Так она ограничивалась борделем и в Горниле никого к себе не пускала.
Нежку, Колючку, Метлу и всех остальных женщин, что приходили в зал и скрывались в комнатах, она просто игнорировала. Они ее раздражали, не давали спать по ночам. А спустя некоторое время, если сказать честно, Блажка их просто возненавидела. Возможно, потому что они были теми, кем она отказывалась быть, а возможно – потому что у них было то, чего не было у нее, а может, по обеим причинам сразу.
Как бы там ни было, когда она стала вождем, их всех переселили.
С тех пор, как не стало Горнила, отношения между ездоками и поселенцами изменились. У ездоков больше не было личных комнат, теперь они все ютились в доме винодела. Для большинства это означало, что им нужно проводить время с женщинами как-то иначе. Нежка, до того как ушла, продолжала бывать с Хорьком по-прежнему, невзирая на отсутствие стен, что вызывало многочисленные жалобы со стороны остальных. Блажка отказалась в это вмешиваться и велела им разбираться самим. У нее была светлица, и ей не нужно было больше думать о том, куда ее братья совали свои стручки.
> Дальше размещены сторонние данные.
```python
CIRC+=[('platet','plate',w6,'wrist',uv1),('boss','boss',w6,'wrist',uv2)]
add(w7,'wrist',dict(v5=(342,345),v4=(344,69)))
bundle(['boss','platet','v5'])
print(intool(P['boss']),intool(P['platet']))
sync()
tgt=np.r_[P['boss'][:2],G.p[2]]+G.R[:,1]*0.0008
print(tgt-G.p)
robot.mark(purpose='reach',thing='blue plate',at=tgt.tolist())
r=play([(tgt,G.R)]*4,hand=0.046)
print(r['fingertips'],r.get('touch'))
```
Поэтому она и не знала о Метле и Дуболоме. Метла, как и Нежка, часто посещала Хорька в Горниле, чаще всего они приходили вдвоем. Блажка, если и задумывалась об этом, то попросту полагала, что это продолжалось до сих пор.
И это предположение, это сознательное невежество сделало ее пусть и нечаянно, но очень бессердечной.
– Долго? – спросила она.
– Еще с тех пор, как я не уходил, – ответил Овес.
Блажка оторвала голову от колышка.
– Мед. Найди Метлу. Передай ей, что копыто просит ее приготовить тело Дуба. Скажи ей… А, ладно. Я сама скажу. Вы, двое, сообщите ребятам, что пора собираться. Мы уйдем, как только сможем.
Блажка направилась к приюту. Было поздно, поэтому она скользнула внутрь тихо, как долго практиковала еще девчонкой. У каждой из нянек была отдельная комната в задней части строения, рядом со спальней старших детей, но еще ближе была комната малышей. Колючка никогда не закрывала дверь, продолжая старую привычку Берил, но ее слух не был так же остер. Блажка до сих пор помнила первый раз, когда смогла пробраться к кровати незамеченной. Шакал с Овсом тогда уже были сопляками и жили в Горниле, из-за чего ее тренировки стали практически невозможными. Она не была уверена, что ей вправду удавалось оставаться незамеченной. Берил вполне могла просто спускать ей это с рук.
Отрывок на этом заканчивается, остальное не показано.